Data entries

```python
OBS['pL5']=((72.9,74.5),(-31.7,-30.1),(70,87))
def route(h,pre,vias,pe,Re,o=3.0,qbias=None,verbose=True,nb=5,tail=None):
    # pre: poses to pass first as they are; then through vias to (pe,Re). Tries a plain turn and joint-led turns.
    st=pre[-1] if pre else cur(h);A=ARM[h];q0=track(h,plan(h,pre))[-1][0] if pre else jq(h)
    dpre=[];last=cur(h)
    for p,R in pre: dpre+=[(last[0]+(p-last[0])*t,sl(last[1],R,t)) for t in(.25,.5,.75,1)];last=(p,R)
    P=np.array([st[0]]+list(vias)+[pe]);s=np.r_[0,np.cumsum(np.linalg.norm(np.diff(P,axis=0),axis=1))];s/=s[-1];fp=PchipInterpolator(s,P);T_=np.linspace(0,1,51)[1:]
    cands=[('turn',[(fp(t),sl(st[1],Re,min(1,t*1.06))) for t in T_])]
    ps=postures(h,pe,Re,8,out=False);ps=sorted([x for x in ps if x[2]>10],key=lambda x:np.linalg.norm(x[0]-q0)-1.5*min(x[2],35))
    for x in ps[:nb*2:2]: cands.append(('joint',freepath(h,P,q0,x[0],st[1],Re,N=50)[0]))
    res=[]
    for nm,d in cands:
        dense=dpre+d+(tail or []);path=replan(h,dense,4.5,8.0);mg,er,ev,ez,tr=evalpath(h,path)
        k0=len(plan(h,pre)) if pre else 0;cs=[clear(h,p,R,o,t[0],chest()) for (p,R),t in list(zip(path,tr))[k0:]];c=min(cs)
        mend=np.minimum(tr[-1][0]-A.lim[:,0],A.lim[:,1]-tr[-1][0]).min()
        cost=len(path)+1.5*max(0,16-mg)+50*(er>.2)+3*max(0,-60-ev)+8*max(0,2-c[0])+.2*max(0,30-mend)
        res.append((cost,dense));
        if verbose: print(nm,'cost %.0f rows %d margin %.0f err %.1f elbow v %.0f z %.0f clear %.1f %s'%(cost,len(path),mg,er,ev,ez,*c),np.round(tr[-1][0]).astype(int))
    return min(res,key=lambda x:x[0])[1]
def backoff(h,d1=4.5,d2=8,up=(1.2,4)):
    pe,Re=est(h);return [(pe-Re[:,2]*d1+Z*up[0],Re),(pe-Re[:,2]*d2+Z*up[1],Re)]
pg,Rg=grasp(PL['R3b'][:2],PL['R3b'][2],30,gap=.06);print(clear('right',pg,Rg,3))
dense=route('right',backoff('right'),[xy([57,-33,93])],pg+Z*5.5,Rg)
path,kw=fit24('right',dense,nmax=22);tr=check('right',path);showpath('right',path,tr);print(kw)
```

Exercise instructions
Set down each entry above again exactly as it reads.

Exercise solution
```python
OBS['pL5']=((72.9,74.5),(-31.7,-30.1),(70,87))
def route(h,pre,vias,pe,Re,o=3.0,qbias=None,verbose=True,nb=5,tail=None):
    # pre: poses to pass first as they are; then through vias to (pe,Re). Tries a plain turn and joint-led turns.
    st=pre[-1] if pre else cur(h);A=ARM[h];q0=track(h,plan(h,pre))[-1][0] if pre else jq(h)
    dpre=[];last=cur(h)
    for p,R in pre: dpre+=[(last[0]+(p-last[0])*t,sl(last[1],R,t)) for t in(.25,.5,.75,1)];last=(p,R)
    P=np.array([st[0]]+list(vias)+[pe]);s=np.r_[0,np.cumsum(np.linalg.norm(np.diff(P,axis=0),axis=1))];s/=s[-1];fp=PchipInterpolator(s,P);T_=np.linspace(0,1,51)[1:]
    cands=[('turn',[(fp(t),sl(st[1],Re,min(1,t*1.06))) for t in T_])]
    ps=postures(h,pe,Re,8,out=False);ps=sorted([x for x in ps if x[2]>10],key=lambda x:np.linalg.norm(x[0]-q0)-1.5*min(x[2],35))
    for x in ps[:nb*2:2]: cands.append(('joint',freepath(h,P,q0,x[0],st[1],Re,N=50)[0]))
    res=[]
    for nm,d in cands:
        dense=dpre+d+(tail or []);path=replan(h,dense,4.5,8.0);mg,er,ev,ez,tr=evalpath(h,path)
        k0=len(plan(h,pre)) if pre else 0;cs=[clear(h,p,R,o,t[0],chest()) for (p,R),t in list(zip(path,tr))[k0:]];c=min(cs)
        mend=np.minimum(tr[-1][0]-A.lim[:,0],A.lim[:,1]-tr[-1][0]).min()
        cost=len(path)+1.5*max(0,16-mg)+50*(er>.2)+3*max(0,-60-ev)+8*max(0,2-c[0])+.2*max(0,30-mend)
        res.append((cost,dense));
        if verbose: print(nm,'cost %.0f rows %d margin %.0f err %.1f elbow v %.0f z %.0f clear %.1f %s'%(cost,len(path),mg,er,ev,ez,*c),np.round(tr[-1][0]).astype(int))
    return min(res,key=lambda x:x[0])[1]
def backoff(h,d1=4.5,d2=8,up=(1.2,4)):
    pe,Re=est(h);return [(pe-Re[:,2]*d1+Z*up[0],Re),(pe-Re[:,2]*d2+Z*up[1],Re)]
pg,Rg=grasp(PL['R3b'][:2],PL['R3b'][2],30,gap=.06);print(clear('right',pg,Rg,3))
dense=route('right',backoff('right'),[xy([57,-33,93])],pg+Z*5.5,Rg)
path,kw=fit24('right',dense,nmax=22);tr=check('right',path);showpath('right',path,tr);print(kw)
```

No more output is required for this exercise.